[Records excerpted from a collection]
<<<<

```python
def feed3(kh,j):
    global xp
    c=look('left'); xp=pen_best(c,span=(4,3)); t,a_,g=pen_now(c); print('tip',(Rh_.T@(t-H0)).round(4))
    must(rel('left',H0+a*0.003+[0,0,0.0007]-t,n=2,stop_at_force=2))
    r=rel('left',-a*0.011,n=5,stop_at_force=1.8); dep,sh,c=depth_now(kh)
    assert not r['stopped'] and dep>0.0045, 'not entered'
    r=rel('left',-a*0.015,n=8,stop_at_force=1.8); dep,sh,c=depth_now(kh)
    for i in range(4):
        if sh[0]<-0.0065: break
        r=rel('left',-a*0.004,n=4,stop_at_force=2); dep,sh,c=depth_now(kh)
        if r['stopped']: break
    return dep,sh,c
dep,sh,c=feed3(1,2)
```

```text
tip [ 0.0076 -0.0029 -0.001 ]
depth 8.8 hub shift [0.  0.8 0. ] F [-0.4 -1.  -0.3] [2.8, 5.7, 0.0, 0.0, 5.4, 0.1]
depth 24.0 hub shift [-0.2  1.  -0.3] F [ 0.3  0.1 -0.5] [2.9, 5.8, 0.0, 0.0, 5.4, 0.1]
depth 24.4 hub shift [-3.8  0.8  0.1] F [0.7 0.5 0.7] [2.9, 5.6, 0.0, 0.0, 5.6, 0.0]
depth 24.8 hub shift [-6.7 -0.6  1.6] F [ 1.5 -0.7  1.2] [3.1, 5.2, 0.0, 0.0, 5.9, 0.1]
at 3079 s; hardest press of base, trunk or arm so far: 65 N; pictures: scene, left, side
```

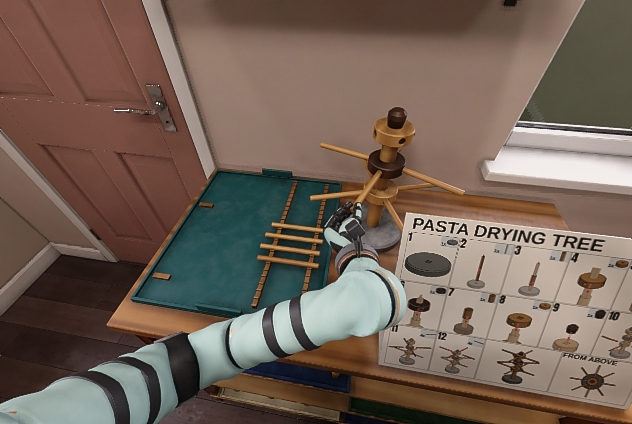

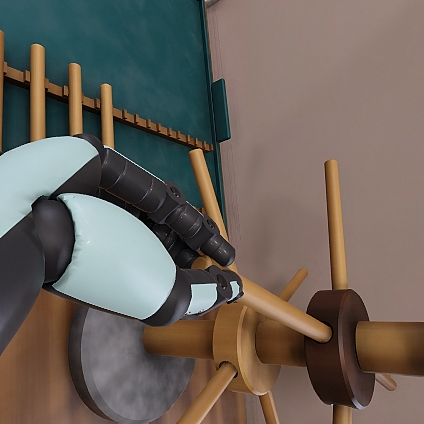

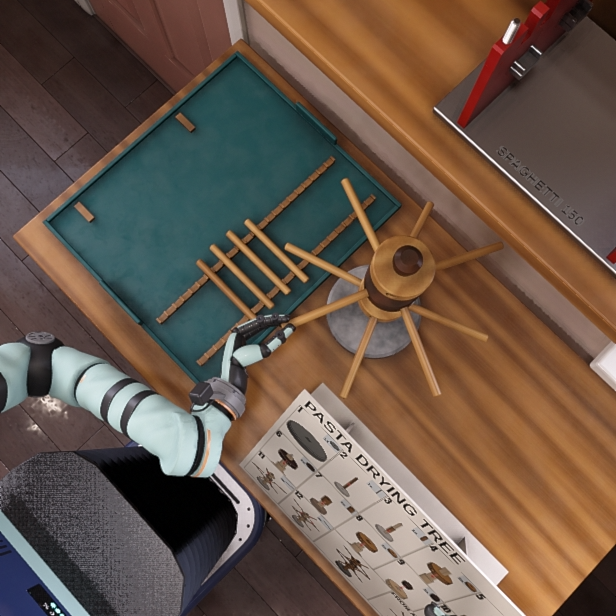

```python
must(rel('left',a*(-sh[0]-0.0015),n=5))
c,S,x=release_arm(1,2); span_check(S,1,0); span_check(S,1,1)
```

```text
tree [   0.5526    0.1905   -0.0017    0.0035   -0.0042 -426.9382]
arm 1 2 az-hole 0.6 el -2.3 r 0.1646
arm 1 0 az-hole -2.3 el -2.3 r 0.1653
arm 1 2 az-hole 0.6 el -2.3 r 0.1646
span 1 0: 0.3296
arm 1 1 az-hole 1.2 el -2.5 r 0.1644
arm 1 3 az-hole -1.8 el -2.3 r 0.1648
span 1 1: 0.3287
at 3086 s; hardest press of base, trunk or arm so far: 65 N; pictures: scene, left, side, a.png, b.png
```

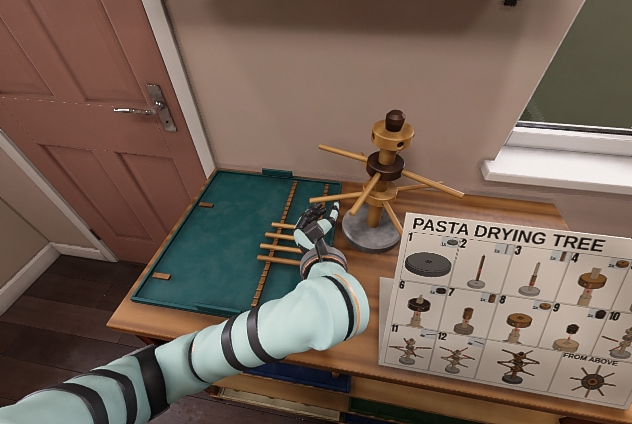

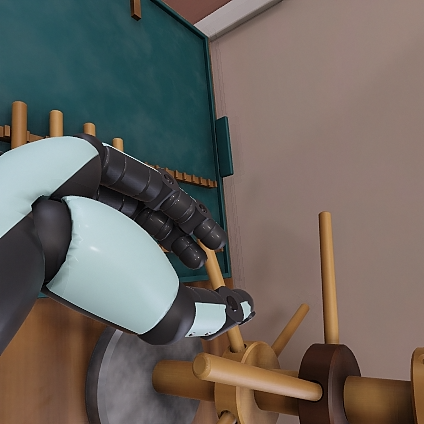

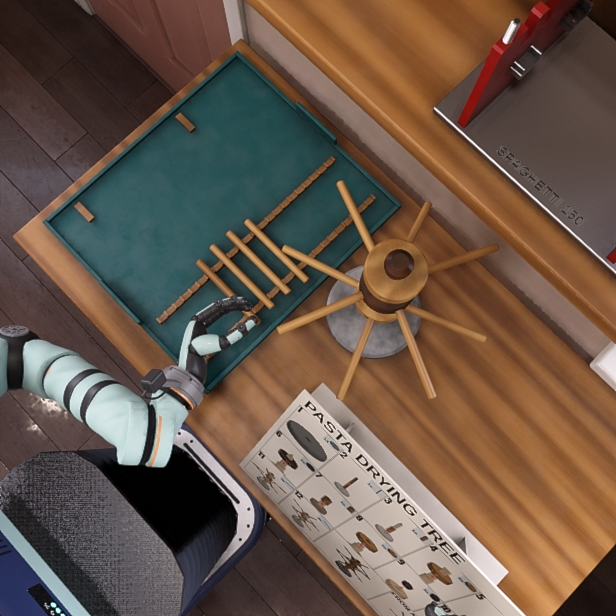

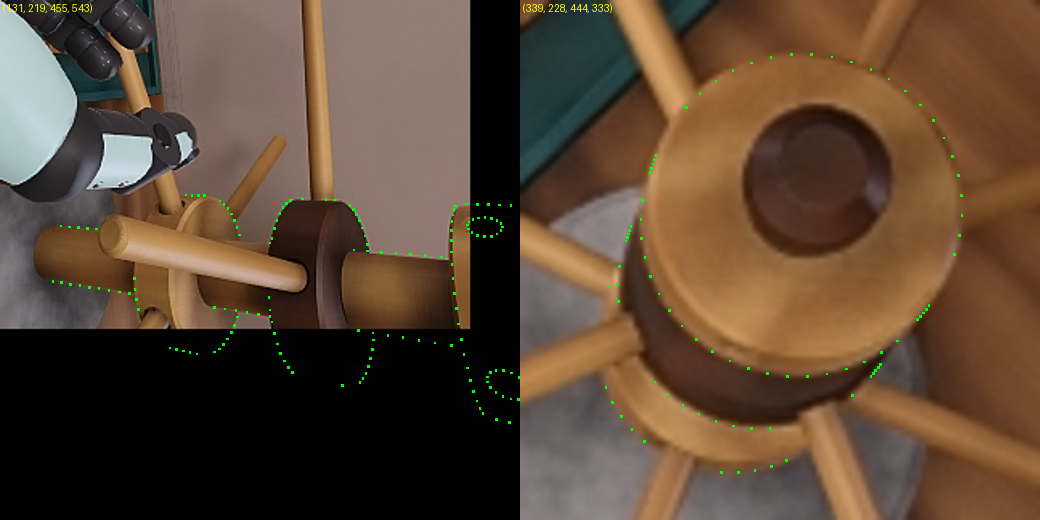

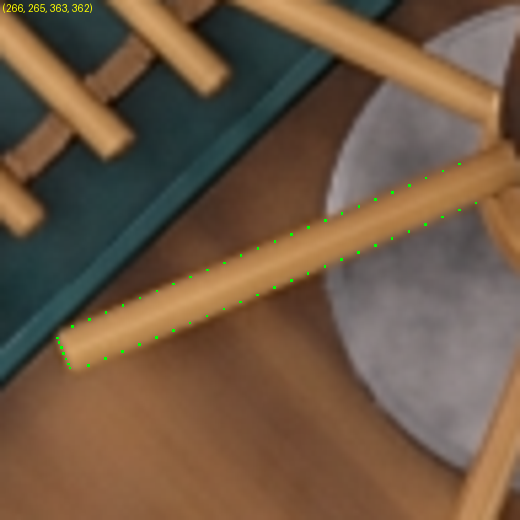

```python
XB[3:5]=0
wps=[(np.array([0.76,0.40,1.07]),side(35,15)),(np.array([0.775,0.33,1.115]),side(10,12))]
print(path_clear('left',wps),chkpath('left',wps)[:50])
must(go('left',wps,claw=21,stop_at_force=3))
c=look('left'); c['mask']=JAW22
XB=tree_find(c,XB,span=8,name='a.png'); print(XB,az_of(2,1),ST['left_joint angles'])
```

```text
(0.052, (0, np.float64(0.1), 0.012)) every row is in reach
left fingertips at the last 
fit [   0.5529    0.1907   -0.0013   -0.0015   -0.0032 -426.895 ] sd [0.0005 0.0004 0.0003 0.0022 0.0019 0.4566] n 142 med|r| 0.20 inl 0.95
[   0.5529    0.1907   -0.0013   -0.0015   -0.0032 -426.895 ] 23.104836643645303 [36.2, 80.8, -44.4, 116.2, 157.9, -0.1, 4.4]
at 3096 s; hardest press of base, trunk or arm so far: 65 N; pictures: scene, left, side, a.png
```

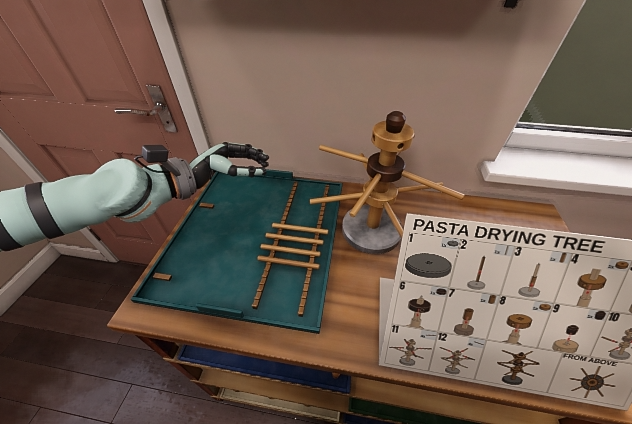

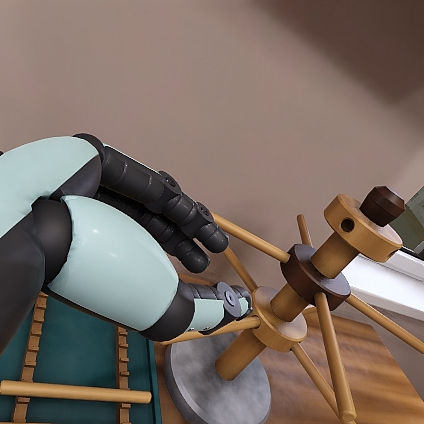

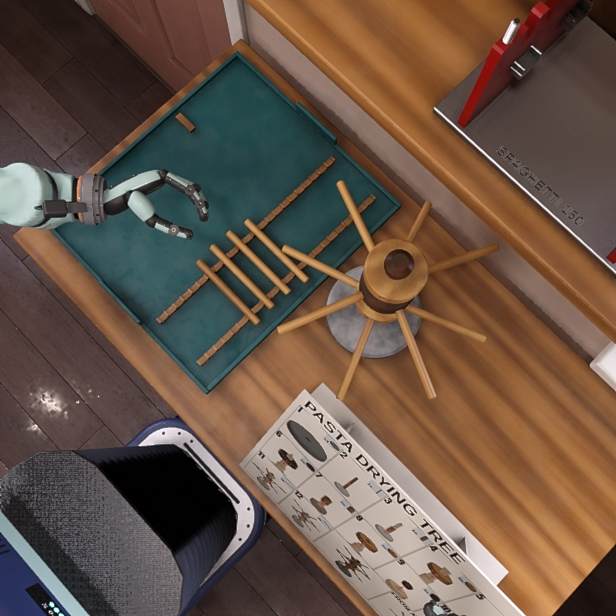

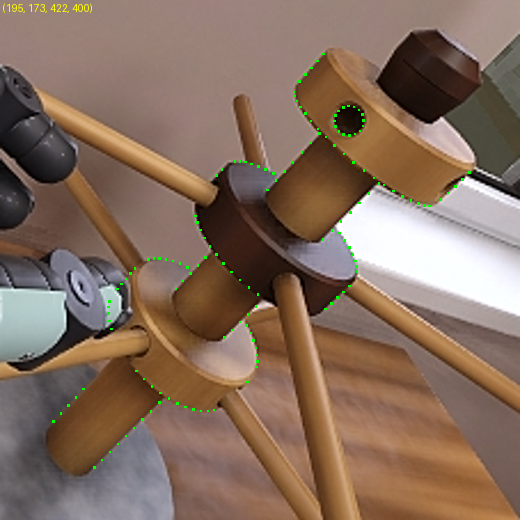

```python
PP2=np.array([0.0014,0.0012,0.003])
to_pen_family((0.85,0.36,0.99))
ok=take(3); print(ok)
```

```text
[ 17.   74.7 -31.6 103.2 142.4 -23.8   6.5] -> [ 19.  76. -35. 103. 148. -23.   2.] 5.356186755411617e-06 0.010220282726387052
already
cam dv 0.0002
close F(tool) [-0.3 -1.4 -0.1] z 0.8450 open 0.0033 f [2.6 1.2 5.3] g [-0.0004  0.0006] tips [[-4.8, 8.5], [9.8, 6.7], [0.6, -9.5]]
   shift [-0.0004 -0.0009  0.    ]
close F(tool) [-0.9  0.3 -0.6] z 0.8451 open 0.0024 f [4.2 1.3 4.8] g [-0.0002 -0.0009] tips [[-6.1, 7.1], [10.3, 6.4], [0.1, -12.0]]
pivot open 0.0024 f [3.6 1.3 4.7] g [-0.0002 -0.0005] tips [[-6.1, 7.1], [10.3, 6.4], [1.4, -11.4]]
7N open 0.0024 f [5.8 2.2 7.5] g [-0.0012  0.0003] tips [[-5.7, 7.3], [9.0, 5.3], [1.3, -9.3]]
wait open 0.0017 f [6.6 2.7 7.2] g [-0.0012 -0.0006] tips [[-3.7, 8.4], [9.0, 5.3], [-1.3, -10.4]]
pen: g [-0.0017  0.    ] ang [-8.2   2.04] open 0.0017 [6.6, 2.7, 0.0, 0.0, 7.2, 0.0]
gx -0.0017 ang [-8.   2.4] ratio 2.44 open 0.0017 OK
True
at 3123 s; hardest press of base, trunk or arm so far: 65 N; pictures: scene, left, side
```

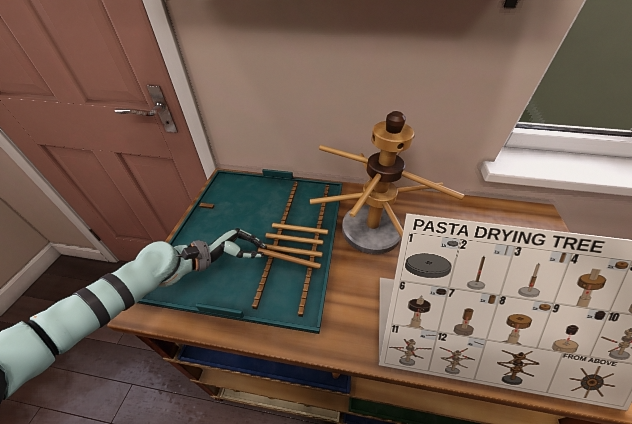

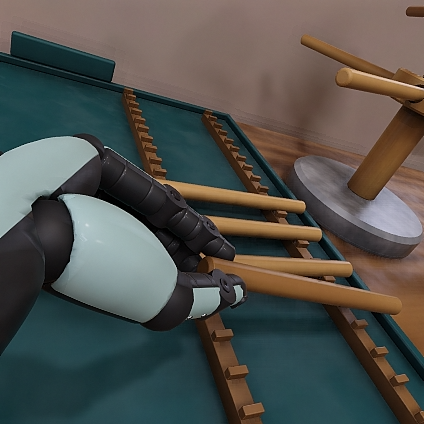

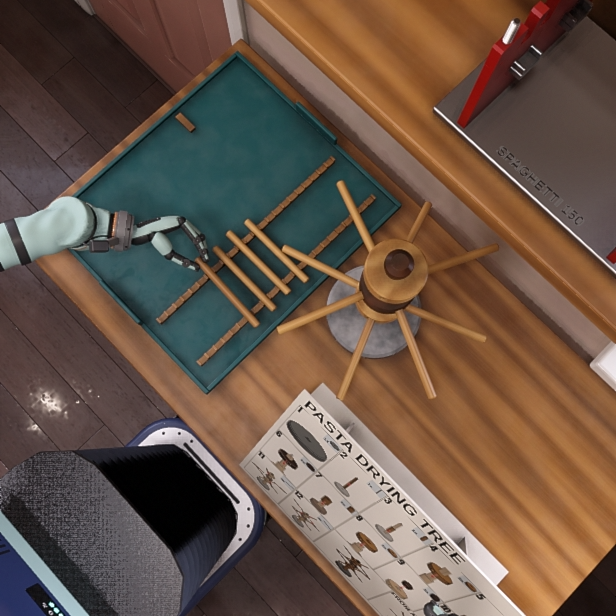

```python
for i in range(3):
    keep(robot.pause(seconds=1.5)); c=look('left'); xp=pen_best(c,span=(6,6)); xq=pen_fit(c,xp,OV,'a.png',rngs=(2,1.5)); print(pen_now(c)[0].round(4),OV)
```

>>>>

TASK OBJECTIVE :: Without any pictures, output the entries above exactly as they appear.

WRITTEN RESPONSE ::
```python
def feed3(kh,j):
    global xp
    c=look('left'); xp=pen_best(c,span=(4,3)); t,a_,g=pen_now(c); print('tip',(Rh_.T@(t-H0)).round(4))
    must(rel('left',H0+a*0.003+[0,0,0.0007]-t,n=2,stop_at_force=2))
    r=rel('left',-a*0.011,n=5,stop_at_force=1.8); dep,sh,c=depth_now(kh)
    assert not r['stopped'] and dep>0.0045, 'not entered'
    r=rel('left',-a*0.015,n=8,stop_at_force=1.8); dep,sh,c=depth_now(kh)
    for i in range(4):
        if sh[0]<-0.0065: break
        r=rel('left',-a*0.004,n=4,stop_at_force=2); dep,sh,c=depth_now(kh)
        if r['stopped']: break
    return dep,sh,c
dep,sh,c=feed3(1,2)
```

```text
tip [ 0.0076 -0.0029 -0.001 ]
depth 8.8 hub shift [0.  0.8 0. ] F [-0.4 -1.  -0.3] [2.8, 5.7, 0.0, 0.0, 5.4, 0.1]
depth 24.0 hub shift [-0.2  1.  -0.3] F [ 0.3  0.1 -0.5] [2.9, 5.8, 0.0, 0.0, 5.4, 0.1]
depth 24.4 hub shift [-3.8  0.8  0.1] F [0.7 0.5 0.7] [2.9, 5.6, 0.0, 0.0, 5.6, 0.0]
depth 24.8 hub shift [-6.7 -0.6  1.6] F [ 1.5 -0.7  1.2] [3.1, 5.2, 0.0, 0.0, 5.9, 0.1]
at 3079 s; hardest press of base, trunk or arm so far: 65 N; pictures: scene, left, side
```




```python
must(rel('left',a*(-sh[0]-0.0015),n=5))
c,S,x=release_arm(1,2); span_check(S,1,0); span_check(S,1,1)
```

```text
tree [   0.5526    0.1905   -0.0017    0.0035   -0.0042 -426.9382]
arm 1 2 az-hole 0.6 el -2.3 r 0.1646
arm 1 0 az-hole -2.3 el -2.3 r 0.1653
arm 1 2 az-hole 0.6 el -2.3 r 0.1646
span 1 0: 0.3296
arm 1 1 az-hole 1.2 el -2.5 r 0.1644
arm 1 3 az-hole -1.8 el -2.3 r 0.1648
span 1 1: 0.3287
at 3086 s; hardest press of base, trunk or arm so far: 65 N; pictures: scene, left, side, a.png, b.png
```






```python
XB[3:5]=0
wps=[(np.array([0.76,0.40,1.07]),side(35,15)),(np.array([0.775,0.33,1.115]),side(10,12))]
print(path_clear('left',wps),chkpath('left',wps)[:50])
must(go('left',wps,claw=21,stop_at_force=3))
c=look('left'); c['mask']=JAW22
XB=tree_find(c,XB,span=8,name='a.png'); print(XB,az_of(2,1),ST['left_joint angles'])
```

```text
(0.052, (0, np.float64(0.1), 0.012)) every row is in reach
left fingertips at the last 
fit [   0.5529    0.1907   -0.0013   -0.0015   -0.0032 -426.895 ] sd [0.0005 0.0004 0.0003 0.0022 0.0019 0.4566] n 142 med|r| 0.20 inl 0.95
[   0.5529    0.1907   -0.0013   -0.0015   -0.0032 -426.895 ] 23.104836643645303 [36.2, 80.8, -44.4, 116.2, 157.9, -0.1, 4.4]
at 3096 s; hardest press of base, trunk or arm so far: 65 N; pictures: scene, left, side, a.png
```





```python
PP2=np.array([0.0014,0.0012,0.003])
to_pen_family((0.85,0.36,0.99))
ok=take(3); print(ok)
```

```text
[ 17.   74.7 -31.6 103.2 142.4 -23.8   6.5] -> [ 19.  76. -35. 103. 148. -23.   2.] 5.356186755411617e-06 0.010220282726387052
already
cam dv 0.0002
close F(tool) [-0.3 -1.4 -0.1] z 0.8450 open 0.0033 f [2.6 1.2 5.3] g [-0.0004  0.0006] tips [[-4.8, 8.5], [9.8, 6.7], [0.6, -9.5]]
   shift [-0.0004 -0.0009  0.    ]
close F(tool) [-0.9  0.3 -0.6] z 0.8451 open 0.0024 f [4.2 1.3 4.8] g [-0.0002 -0.0009] tips [[-6.1, 7.1], [10.3, 6.4], [0.1, -12.0]]
pivot open 0.0024 f [3.6 1.3 4.7] g [-0.0002 -0.0005] tips [[-6.1, 7.1], [10.3, 6.4], [1.4, -11.4]]
7N open 0.0024 f [5.8 2.2 7.5] g [-0.0012  0.0003] tips [[-5.7, 7.3], [9.0, 5.3], [1.3, -9.3]]
wait open 0.0017 f [6.6 2.7 7.2] g [-0.0012 -0.0006] tips [[-3.7, 8.4], [9.0, 5.3], [-1.3, -10.4]]
pen: g [-0.0017  0.    ] ang [-8.2   2.04] open 0.0017 [6.6, 2.7, 0.0, 0.0, 7.2, 0.0]
gx -0.0017 ang [-8.   2.4] ratio 2.44 open 0.0017 OK
True
at 3123 s; hardest press of base, trunk or arm so far: 65 N; pictures: scene, left, side
```




```python
for i in range(3):
    keep(robot.pause(seconds=1.5)); c=look('left'); xp=pen_best(c,span=(6,6)); xq=pen_fit(c,xp,OV,'a.png',rngs=(2,1.5)); print(pen_now(c)[0].round(4),OV)
```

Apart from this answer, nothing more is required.